30 juin 2020
A l’Honorable Mike Pompeo
Secrétaire d’Etat
Département d’Etat des Etats-Unis
2201 C Street NW Washington, DC 20250
Cher Secrétaire Pompeo :
Nous vous écrivons pour vous exprimer notre profonde préoccupation concernant l’annexion projetée par le gouvernement d’Israël de territoires occupés palestiniens. Le Premier Ministre Benyamin Netanyahu a dit que l’annexion pourrait commencer dès le 1er juillet 2020. Si le gouvernement israélien faisait avancer ces plans, il porterait vivement atteinte à la perspective d’un avenir dans lequel tous les Israéliens et les Palestiniens pourraient vivre en toute égalité, dans le respect des droits de l’homme et de la dignité, et jetterait les bases pour qu’Israël devienne un état d’apartheid, comme votre prédécesseur John Kerry en a prévenu en 2014 [1]. Nous vous appelons à prendre toutes les mesures disponibles nécessaires pour faire marche arrière sur cette proposition, qui provoquera davantage de tensions et de conflits pendant les décennies à venir. Alors que le champ d’application complet et les détails du plan ne sont pas encore publics, les Palestiniens ont à une écrasante majorité rejeté l’idée de l’annexion, et ont de façon compréhensible refusé de participer à un processus qui n’est pas fondé sur la reconnaissance de leurs droits nationaux selon le droit international.

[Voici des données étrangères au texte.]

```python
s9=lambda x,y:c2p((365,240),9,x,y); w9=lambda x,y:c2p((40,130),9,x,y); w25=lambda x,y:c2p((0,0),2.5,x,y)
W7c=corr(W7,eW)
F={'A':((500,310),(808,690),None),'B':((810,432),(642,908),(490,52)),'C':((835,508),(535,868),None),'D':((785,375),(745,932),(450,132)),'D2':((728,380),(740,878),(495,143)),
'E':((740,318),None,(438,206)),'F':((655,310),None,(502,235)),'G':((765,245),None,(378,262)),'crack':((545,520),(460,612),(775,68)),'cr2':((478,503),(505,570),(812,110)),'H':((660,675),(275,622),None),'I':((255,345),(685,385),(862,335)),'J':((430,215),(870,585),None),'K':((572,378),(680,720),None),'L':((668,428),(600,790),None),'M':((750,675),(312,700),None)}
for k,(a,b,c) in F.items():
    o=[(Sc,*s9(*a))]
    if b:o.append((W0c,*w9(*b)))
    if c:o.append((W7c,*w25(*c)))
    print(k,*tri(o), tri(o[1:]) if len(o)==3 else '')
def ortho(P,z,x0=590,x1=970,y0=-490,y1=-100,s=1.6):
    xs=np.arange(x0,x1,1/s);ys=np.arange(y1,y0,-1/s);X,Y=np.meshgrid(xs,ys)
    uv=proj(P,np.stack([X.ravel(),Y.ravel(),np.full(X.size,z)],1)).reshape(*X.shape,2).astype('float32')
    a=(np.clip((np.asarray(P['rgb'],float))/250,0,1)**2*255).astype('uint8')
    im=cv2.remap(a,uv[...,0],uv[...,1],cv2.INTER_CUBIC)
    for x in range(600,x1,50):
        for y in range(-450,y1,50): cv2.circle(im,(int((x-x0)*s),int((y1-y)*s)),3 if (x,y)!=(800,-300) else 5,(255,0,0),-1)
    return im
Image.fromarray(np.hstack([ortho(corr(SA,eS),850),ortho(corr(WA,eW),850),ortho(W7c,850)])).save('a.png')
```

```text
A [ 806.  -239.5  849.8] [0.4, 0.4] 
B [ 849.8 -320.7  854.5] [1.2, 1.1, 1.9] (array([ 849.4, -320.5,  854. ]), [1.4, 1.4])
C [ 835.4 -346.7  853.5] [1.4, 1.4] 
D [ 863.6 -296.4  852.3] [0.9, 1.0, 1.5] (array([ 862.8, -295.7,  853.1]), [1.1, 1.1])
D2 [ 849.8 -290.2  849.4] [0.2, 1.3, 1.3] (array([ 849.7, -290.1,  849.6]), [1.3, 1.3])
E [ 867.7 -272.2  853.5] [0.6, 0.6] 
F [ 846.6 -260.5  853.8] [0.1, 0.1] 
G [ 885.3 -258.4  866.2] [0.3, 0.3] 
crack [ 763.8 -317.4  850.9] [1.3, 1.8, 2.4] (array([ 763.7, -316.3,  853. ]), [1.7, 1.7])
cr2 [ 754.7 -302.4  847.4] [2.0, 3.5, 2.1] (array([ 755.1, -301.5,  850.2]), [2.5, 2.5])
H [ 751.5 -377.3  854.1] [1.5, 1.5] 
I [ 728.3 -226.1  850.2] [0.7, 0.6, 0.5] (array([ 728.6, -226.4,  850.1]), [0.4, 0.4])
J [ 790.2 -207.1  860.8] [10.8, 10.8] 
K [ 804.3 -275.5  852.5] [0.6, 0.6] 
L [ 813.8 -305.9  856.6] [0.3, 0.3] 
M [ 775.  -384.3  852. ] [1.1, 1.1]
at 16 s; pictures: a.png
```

D’éminents experts des droits de l’homme mettent en garde sur le fait que l’annexion de parties de la Cisjordanie perpétuera et enracinera les violations des droits de l’homme à l’encontre des Palestiniens, y compris les limitations de la liberté de déplacement, l’expropriation massive des terres palestiniennes privées, la poursuite de l’expansion des colonies illégales, la continuation des démolitions de maisons et la perte par les Palestiniens du contrôle de leurs ressources naturelles. [2]
En outre, Israël a déclaré qu’il n’accordera pas la citoyenneté aux Palestiniens habitant dans les territoires annexés ou aux Palestiniens beaucoup plus nombreux habitant dans les enclaves isolées qu’Israël choisira de ne pas annexer, en formalisant en droit le traitement séparé et inégal des deux populations et ouvrant la voie à un système d’apartheid. Bien sûr, le Rapporteur Spécial de l’ONU sur la situation des droits de l’homme dans les Territoires Occupés depuis 1967 a déclaré que cela « cristalliserait un apartheid du 21ème siècle, entrainant la disparition du droit à l’auto-détermination des Palestiniens ». [3]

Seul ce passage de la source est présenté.